Zijn deze conflicten oplosbaar? Kunnen onze verschillende waarden uiteindelijk worden herleid tot eenduidig systeem dat conflicten kan oplossen? Isaiah Berlin heeft deze vraag in zijn boek Four Essays on Liberty ontkennend beantwoord.4 Volgens Berlin kunnen – wanneer in een bepaald geval twee waarden botsen – verschillende antwoorden verdedigd worden op de vraag welke waarde prioriteit dient te krijgen, terwijl deze antwoorden – hoewel tegenstrijdig – beide redelijk en rationeel zijn. De persoon die de keuze dient te maken zal dan zelf moeten oordelen wat hij het meest nastrevenswaardig acht. Een noodzakelijk onderdeel van het leven is dat men keuzes maakt over hetgeen men nastrevenswaardig vindt.5 Het is aan de staat te verzekeren dat een ieder in vrijheid dit soort keuzes kan maken.6
Het ethisch pluralisme – de stroming die leven werd ingeblazen door Berlin – gaat ervan uit dat juist omdat waarden zullen conflicteren – en soms meer keuzen redelijkerwijze verdedigbaar zijn – het niet mogelijk is om ‘objectieve’ formules te bedenken die waarden kunnen wegen.7 Hoe een keuze uitvalt, hangt soms af van wat men in het leven het meest nastrevenswaardig acht. De één wil graag een groot kunstenaar worden, de ander streeft naar innerlijke rust en wordt monnik. Afhankelijk van het gekozen leven, zal men de op het spel staande belangen soms verschillend wegen.
Waardenpluralisme is daardoor alleen te bestrijden indien men ook voor het leven zelf uitgaat van de gedachte dat er maar één juiste wijze van leven is. Die gedachte laat weinig ruimte voor de individuele mens zelf voor een bepaald leven te kiezen. Wil men een ‘goed mens’ zijn, dan is er maar één juiste weg. Al naar gelang de omstandigheden dient men te handelen conform het ideaal van dat juiste leven.
Volgens Berlin is het een utopie om te denken dat men een systeem zou kunnen bedenken waarin alle waarden kunnen worden gerangschikt naar belang en waarmee conflicten tussen waarden kunnen worden opgelost.

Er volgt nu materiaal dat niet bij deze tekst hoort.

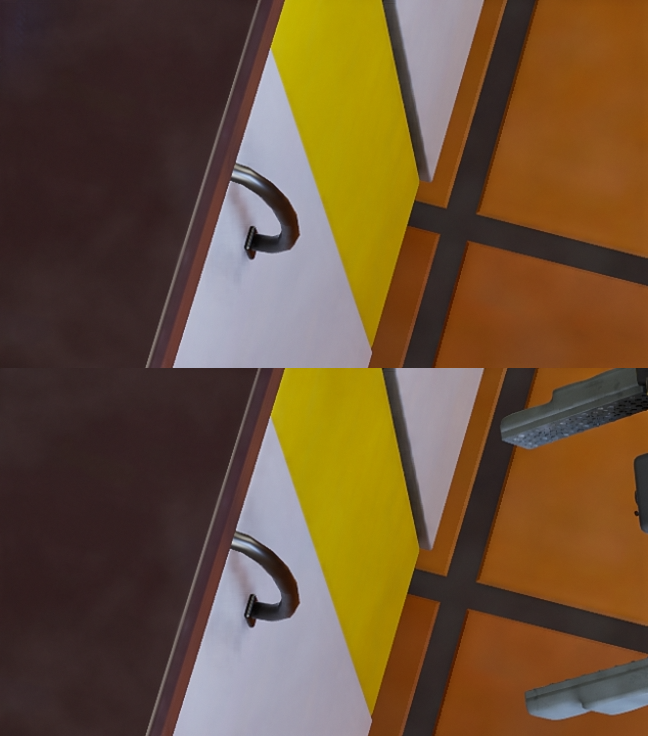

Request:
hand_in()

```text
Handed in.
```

Pogingen daartoe hebben geleid tot “absurdities in theory and barbarous consequences in practice”, aldus Berlin.8 Het ethisch pluralisme betreft een meta-ethische theorie die de aanspraak op universele waarheid van de andere hiervoor aangehaalde meta-ethische theorieën relativeert. Is dan uiteindelijk alles toch relatief?